Upcycling was trending before the pandemic, but the concept took on a different meaning during the early days of COVID lockdowns last spring. With factories empty, stores closed, and orders canceled, designers found themselves with mountains of inventory and declining sales, an unthinkable combination pre-2020. In many cases, the only feasible way to create a new collection was to use what they already had, whether it was leftover fabrics or overstock; that such practices are inherently sustainable was simply a bonus.
For Tim Kaeding and Lela Becker, the duo behind the Los Angeles denim label Mother, the predicament sped up an idea they’d already been mulling over: a 100% upcycled collection using old or damaged Mother garments. “At first, we were just thinking it would be a great project,” Tim says. “But once COVID happened, it became a necessity. Every store was shut down for months, and suddenly we were stuck with all of this product.” In addition to finished Mother garments, they found rolls of fabric and blankets they’d tested for color or shrinkage, which would typically get thrown away. The designers challenged their production team to cut it all up and re-engineer the garments they had on hand—jeans, denim jackets, cargo pants, T-shirts, sweatshirts, and bandanas. To fill in the blanks, they visited L.A. rag houses, where they were shocked to find “mountains and mountains of extra clothing, some of which has never even been worn,” Tim says. “It really shows you how much excess there is in the industry.”

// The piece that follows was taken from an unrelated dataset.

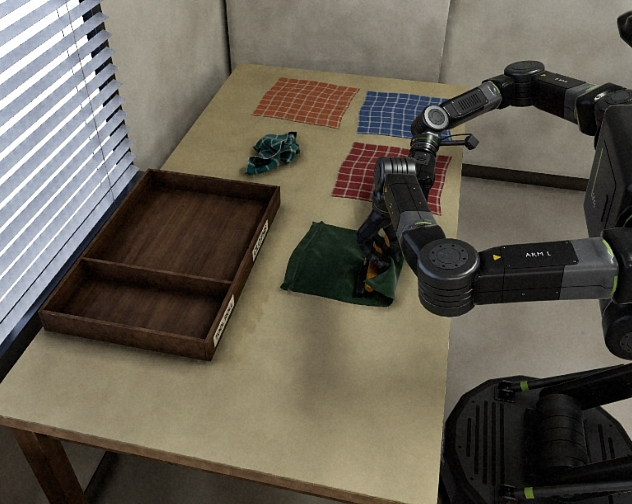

The result of their experiments is a new capsule launching today, 60% Mother. As the name suggests, Mother garments and textiles account for 60% of the collection, while the remaining 40% come from the rag houses, and each item is 100% one-of-a-kind. There’s a patchwork jumpsuit made of several different pairs of jeans; a cropped sweatshirt Frankenstein’d from two split down the middle; a multi-panel denim midi skirt; a tank dress pieced with scraps of deconstructed cargos; bubble jeans with a drawstring waist from a vintage army sack; and a patchworked tote that smartly reads “save your mother, save yourself.”

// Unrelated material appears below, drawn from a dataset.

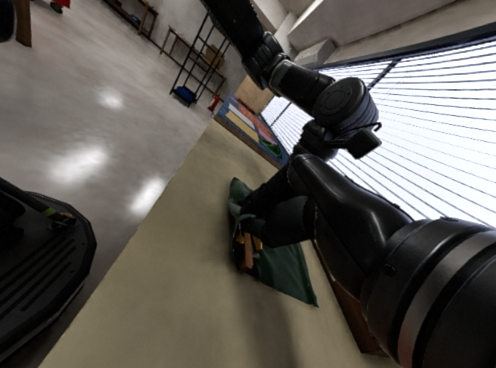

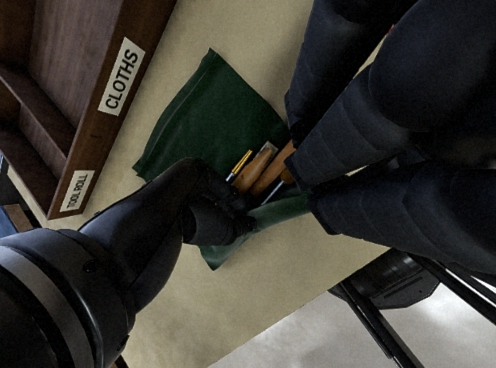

“They truly are individual pieces, because everything has to be cut separately and be individually thought through,” Tim explains. “It was a really hands-on process, with a very small group of people working on each piece.”

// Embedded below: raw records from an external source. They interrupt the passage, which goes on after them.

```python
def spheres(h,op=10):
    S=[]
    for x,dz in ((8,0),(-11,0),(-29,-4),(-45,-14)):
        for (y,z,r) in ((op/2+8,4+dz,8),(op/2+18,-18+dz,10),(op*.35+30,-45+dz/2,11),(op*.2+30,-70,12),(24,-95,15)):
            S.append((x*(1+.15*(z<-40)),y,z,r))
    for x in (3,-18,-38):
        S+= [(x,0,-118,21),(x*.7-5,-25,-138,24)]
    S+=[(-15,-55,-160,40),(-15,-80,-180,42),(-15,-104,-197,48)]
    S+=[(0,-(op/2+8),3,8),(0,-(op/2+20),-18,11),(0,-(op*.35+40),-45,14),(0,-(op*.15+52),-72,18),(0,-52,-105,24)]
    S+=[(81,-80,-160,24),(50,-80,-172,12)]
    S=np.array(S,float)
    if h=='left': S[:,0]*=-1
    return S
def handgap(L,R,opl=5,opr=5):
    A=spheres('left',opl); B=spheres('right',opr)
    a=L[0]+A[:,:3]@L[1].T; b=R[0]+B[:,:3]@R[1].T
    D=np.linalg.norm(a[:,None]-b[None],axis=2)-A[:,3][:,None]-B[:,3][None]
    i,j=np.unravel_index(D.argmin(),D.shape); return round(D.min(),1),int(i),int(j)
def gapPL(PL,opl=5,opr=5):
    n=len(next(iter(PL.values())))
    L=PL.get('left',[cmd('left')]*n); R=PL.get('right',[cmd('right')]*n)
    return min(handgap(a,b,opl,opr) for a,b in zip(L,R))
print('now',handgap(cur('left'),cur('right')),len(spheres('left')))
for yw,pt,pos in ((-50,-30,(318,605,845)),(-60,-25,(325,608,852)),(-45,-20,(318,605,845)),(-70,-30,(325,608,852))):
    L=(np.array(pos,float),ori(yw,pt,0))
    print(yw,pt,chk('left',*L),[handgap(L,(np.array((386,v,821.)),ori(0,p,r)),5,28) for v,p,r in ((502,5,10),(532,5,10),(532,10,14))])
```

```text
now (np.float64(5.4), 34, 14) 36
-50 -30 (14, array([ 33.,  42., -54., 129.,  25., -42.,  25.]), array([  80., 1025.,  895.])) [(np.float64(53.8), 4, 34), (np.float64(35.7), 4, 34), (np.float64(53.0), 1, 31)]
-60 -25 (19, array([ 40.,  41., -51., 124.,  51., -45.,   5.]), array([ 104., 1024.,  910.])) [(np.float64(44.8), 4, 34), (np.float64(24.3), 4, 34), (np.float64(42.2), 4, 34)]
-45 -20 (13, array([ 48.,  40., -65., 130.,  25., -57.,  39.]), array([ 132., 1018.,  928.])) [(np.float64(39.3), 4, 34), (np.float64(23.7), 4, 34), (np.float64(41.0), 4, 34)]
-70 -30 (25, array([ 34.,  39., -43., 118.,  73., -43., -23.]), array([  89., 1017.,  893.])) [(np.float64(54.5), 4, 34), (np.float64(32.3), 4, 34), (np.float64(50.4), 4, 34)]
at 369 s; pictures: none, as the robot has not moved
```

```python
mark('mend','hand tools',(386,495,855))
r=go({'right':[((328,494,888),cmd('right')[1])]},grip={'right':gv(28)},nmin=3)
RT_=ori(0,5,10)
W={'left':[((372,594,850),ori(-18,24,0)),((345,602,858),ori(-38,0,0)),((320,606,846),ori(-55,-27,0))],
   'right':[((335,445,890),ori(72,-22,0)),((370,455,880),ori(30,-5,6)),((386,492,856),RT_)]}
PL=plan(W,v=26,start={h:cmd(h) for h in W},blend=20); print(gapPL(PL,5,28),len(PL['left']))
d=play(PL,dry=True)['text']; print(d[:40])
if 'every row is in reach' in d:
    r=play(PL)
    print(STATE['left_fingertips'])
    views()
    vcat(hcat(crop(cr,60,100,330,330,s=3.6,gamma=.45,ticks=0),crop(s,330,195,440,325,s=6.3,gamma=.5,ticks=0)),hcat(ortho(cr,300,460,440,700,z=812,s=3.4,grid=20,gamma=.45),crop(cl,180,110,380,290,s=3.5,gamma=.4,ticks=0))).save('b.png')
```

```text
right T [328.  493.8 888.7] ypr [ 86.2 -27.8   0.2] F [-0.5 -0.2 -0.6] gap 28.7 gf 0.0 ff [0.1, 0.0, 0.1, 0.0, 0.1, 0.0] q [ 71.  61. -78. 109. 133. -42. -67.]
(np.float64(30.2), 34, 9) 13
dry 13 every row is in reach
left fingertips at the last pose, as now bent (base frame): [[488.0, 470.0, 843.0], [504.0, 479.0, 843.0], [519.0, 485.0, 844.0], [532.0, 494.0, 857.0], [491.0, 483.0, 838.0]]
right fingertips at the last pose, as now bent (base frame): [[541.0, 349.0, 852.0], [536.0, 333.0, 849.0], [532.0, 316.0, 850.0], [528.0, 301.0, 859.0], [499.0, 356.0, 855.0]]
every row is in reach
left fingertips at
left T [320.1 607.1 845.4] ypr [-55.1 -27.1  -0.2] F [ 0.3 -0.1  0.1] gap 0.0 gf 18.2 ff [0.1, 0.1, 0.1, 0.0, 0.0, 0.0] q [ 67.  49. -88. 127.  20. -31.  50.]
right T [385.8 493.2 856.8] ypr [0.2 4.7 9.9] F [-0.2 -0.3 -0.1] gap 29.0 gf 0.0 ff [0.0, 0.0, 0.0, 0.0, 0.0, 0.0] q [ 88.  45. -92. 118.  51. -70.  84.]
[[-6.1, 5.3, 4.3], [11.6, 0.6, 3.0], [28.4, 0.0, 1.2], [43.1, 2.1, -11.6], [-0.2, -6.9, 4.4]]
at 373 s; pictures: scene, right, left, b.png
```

With prices starting at $125 and topping out at $520, it’s also a rare example of upcycled fashion that is actually affordable, accessible, and wearable, at least compared to the four-figure items we see on the runways. Tim said they’re hoping to eventually use upcycled materials and garments in every Mother collection going forward. “It’s not only inspiring to work this way, but there’s such a ‘wow’ factor,” he says. “As a consumer, you can address the problem of waste and buy something that is completely unique—how much more fashionable can that be?”